Ramesses X

Ramesses X

Khepermaatre Ramesses X (also written Ramses and Rameses) (ruled c. 1111 BC – 1107 BC) was the ninth pharaoh of the 20th Dynasty of Ancient Egypt. His birth name was Amonhirkhepeshef. His prenomen or throne name, Khepermaatre, means “The Justice of Re Abides.”

His accession day fell on one prt 27 (first month of the Winter season, day 27). His highest attested regnal year is year 3. The highest attested date in his reign is either “year 3, the second month of the Inundation season, day 2” or possibly “year 3, month 4 (no day given)”.

Since Ramesses XI came to the throne on three šmw 20 (third month of the Summer season, day 20), it automatically follows that Ramesses X must have lived into an as yet unattested regnal year 4. The theory put forward on astronomical grounds by Richard Parker that Ramesses X may have reigned for nine years has since been abandoned. Likewise, the suggested ascription of Theban graffito 1860a to a hypothetical year 8 of Ramesses X is no longer supported.

The English Egyptologist Aidan Dodson wrote in a 2004 book:

No evidence indicates the relationship between the final kings, Ramesses IX, X and XI. If they were a father-son succession, Tyti, who bears the titles of King’s Daughter, King’s Wife and King’s Mother, would seem [to be] a good candidate for the wife of Ramesses X, but little else can be discerned.

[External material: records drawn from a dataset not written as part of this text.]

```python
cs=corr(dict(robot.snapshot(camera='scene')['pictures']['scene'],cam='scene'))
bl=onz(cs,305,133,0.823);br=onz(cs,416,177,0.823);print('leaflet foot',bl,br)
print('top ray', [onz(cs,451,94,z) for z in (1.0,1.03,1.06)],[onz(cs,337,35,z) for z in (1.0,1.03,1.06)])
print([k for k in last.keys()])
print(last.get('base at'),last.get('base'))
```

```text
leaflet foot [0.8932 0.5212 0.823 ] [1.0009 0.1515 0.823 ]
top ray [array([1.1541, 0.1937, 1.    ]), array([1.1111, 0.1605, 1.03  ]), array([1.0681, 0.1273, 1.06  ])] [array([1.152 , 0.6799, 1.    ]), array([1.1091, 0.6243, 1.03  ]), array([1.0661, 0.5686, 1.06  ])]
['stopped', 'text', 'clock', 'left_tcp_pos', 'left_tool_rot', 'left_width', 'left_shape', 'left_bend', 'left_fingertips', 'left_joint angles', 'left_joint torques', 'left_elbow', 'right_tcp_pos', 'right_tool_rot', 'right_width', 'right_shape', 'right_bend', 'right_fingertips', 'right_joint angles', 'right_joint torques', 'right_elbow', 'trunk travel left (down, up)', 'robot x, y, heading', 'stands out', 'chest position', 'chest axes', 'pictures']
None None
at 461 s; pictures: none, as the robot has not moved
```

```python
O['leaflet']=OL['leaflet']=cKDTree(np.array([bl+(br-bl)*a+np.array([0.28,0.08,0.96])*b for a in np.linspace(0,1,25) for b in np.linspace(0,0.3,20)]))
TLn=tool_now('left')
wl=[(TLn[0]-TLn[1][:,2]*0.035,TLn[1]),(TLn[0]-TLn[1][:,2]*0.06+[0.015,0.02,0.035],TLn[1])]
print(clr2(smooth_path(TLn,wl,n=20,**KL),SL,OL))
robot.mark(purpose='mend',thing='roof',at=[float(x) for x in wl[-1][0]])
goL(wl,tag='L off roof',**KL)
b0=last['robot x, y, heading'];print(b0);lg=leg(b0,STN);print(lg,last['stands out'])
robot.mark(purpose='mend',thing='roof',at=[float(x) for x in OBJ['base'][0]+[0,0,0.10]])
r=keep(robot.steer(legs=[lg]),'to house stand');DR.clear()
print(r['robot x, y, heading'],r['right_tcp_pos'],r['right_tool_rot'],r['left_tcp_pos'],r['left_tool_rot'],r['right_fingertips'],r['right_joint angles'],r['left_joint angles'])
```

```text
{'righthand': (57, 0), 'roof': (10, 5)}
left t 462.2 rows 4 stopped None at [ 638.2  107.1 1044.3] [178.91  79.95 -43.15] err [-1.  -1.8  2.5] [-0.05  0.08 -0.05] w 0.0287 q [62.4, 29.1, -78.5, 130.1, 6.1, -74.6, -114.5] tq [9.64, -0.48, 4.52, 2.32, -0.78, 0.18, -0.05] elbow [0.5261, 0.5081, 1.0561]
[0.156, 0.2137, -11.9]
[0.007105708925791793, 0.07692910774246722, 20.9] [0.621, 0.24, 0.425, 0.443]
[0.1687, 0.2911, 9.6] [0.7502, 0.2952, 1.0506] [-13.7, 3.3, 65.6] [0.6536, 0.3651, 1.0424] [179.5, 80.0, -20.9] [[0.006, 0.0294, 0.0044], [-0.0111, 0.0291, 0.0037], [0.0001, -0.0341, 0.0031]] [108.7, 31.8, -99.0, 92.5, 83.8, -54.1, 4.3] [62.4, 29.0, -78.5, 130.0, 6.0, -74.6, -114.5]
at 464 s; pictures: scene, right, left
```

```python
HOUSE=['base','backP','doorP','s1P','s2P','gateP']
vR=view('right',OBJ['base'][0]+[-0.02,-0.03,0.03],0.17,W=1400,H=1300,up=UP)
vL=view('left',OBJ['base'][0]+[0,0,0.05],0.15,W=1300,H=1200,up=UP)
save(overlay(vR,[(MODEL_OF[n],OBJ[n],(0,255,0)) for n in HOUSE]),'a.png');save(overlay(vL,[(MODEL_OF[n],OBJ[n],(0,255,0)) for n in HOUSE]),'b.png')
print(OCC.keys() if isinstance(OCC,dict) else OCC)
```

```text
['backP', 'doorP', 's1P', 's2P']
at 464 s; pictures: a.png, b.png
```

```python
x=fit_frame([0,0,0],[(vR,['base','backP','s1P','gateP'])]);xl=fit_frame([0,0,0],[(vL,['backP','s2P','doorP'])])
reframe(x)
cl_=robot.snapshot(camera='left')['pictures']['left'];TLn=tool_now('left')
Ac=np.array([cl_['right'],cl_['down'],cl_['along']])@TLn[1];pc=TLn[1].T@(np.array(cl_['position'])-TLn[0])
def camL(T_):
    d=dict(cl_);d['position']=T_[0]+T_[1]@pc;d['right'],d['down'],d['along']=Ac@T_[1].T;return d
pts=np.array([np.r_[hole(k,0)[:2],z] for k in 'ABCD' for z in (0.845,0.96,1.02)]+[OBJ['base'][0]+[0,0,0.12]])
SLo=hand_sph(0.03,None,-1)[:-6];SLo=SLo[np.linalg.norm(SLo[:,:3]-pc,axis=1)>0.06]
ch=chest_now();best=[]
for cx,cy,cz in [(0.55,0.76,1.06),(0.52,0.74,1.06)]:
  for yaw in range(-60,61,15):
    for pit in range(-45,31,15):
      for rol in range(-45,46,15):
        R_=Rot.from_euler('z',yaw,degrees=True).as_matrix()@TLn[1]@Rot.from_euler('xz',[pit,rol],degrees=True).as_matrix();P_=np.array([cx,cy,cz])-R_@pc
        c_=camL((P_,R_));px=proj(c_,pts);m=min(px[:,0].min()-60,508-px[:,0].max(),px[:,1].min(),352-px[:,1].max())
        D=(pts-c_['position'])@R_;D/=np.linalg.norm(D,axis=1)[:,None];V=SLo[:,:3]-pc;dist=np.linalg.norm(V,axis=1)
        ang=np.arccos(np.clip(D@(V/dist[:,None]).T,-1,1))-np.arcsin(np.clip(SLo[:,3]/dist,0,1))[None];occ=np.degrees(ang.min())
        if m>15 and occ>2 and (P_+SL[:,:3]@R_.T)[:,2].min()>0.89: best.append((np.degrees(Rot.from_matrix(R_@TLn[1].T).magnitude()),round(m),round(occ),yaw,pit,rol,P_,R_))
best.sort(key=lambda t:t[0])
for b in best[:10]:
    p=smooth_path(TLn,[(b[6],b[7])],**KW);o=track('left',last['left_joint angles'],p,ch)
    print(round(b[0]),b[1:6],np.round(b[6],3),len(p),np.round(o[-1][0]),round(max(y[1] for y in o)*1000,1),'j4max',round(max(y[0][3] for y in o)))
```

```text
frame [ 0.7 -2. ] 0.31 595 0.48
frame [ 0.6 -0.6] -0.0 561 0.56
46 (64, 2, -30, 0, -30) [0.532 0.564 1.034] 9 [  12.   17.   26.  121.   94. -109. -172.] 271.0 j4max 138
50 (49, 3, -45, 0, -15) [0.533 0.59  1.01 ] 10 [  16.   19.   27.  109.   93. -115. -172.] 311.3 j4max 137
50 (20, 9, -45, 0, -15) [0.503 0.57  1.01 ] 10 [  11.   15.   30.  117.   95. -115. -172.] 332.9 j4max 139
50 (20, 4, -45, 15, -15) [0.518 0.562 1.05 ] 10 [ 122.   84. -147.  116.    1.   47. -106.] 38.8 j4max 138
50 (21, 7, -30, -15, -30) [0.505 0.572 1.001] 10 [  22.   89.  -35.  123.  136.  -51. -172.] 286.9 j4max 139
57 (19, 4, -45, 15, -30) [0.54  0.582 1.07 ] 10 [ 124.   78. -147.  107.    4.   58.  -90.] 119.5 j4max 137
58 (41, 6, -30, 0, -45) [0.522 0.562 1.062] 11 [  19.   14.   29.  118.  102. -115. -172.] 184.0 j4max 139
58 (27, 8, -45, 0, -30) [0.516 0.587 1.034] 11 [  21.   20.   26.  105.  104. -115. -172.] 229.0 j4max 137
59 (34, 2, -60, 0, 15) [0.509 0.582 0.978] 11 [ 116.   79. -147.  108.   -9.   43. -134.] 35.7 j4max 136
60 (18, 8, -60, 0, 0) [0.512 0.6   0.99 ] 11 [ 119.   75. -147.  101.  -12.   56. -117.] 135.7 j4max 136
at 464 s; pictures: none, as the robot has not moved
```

However, Dodson’s hypothesis here on Tyti’s position must now be discarded since it was proven in 2010 that Tyti was instead a queen of a previous 20th dynasty pharaoh. She is mentioned in the partly fragmented Harris papyrus as Ramesses III’s wife, as Dodson himself acknowledges.

Ramesses X is a poorly documented king. His year two is attested by Papyrus Turin 1932+1939, while his third year is recorded in the Necropolis Journal of the Workmen of Deir El Medina. This diary mentions the general idleness of the necropolis workers, at least partly due to the threat posed by Libyan marauders in the Valley of the Kings. It records that the Deir El-Medina workmen were absent from work in Year 3 IIIrd Month of Peret (i.e., Winter) days 6, 9, 11, 12, 18, 21 and 24 for fear of the “desert-dwellers” (i.e., the Libyans or Meshwesh) who roamed through Upper Egypt and Thebes at will. This is partly a reflection of the massive Libyan influx into the Western Delta region of Lower Egypt during this time. Ramesses X is also the last New Kingdom king whose rule over Nubia is attested from an inscription at Aniba.

His KV18 tomb in the Valley of the Kings was left unfinished. It is uncertain if he was ever buried there since no remains or fragments of funerary objects were discovered within it.